Splitsville: Separated Parents Can Still Educate Their Children Together

Welcome to Splitsville. This weekly column will focus on parenting after a divorce, break-up or one-night stand that didn’t end like a Katherine Heigl movie.

As a teenager, I volunteered in a kindergarten classroom where separated parents were feuding. It wasn’t enough to make their child anxious and emotional, they let their vitriol spill into every aspect of this poor little boy’s life. The parents refused to attend conferences together. They demanded that their child keep two separate notebooks, one for each family to communicate with the teacher through. This meant that anytime the teacher needed to make a note, they had to write it all out twice. The parents even argued about who got to keep all the artwork sent home. The entire situation was a mess.

So as my daughter enters into pre-school, I’ve made myself a very serious promise. My ex and I will not be those separated parents. We will not throw fits and demand special accommodations. We’ll sit next to each other at recitals and performances. We’ll make polite discussion about spelling words and book reports. We will. Right? We will.

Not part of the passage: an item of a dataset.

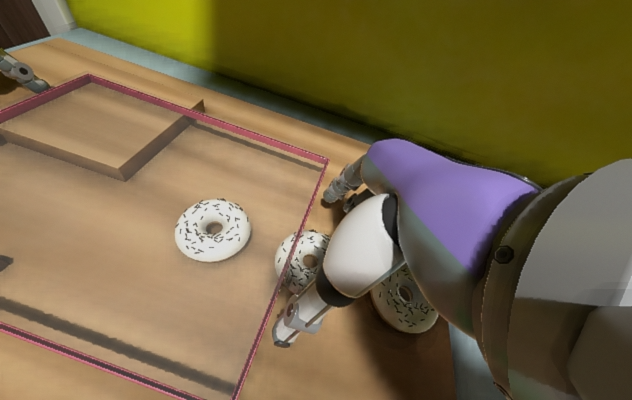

Sending my little one to school, even if it is two mornings a week, is an emotional experience. I’m proud of my baby girl, even though I’m terrified to watch her grow up so quickly. Something about all that time away from me brings out a very protective and overbearing mother that I didn’t know existed. I want to make sure that everything is perfect. I want to guarantee that my darling is so well-prepared and confident in herself.

My need to make things perfect is leading to a micromanaging of epic proportions. For instance, my ex wanted to our daughter her first backpack. It’s such a huge symbolic moment. But I was already thinking about all the ways this could go wrong. Don’t get anything with her name engraved on it! Everyone says that’s unsafe. And none of those roller things. A teacher friend of mine says that kid just end up smacking each other with them. And maybe we should stay away from characters, you never know when one is going to go in or out of style. I don’t want her to be picked up because she wanted a Spiderman bookbag.

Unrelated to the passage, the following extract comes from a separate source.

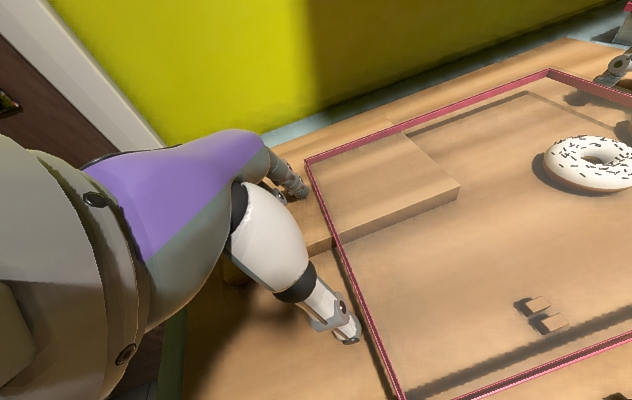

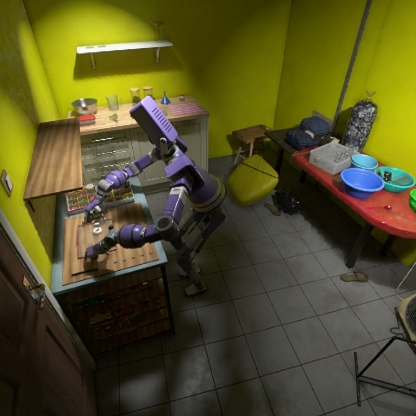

I started running through all of the ways this could go wrong and all of the reasons that I should be the one to buy her first backpack. And then I remembered that this experience is happening my daughter’s father as well. He’s just as nervous for our little girl to take her big first step into education. He’s just as apprehensive about every detail. I have to let him be involved in this process as well. After all, I’m going to be the one there, dropping her off at school everyday. If he wants to buy her first bookbag, is that really such a huge privilege to turn down? Of course its not.

Over the next decade, we’re going to buy lots of bookbags. We’re going to attend lots of conferences. We’re going to be clueless over plenty of homework assignments. And I’m really hoping that we can all get through them together. I hope that her dad will always want to help his little girl take her first step. And really, there are plenty of supplies for us both.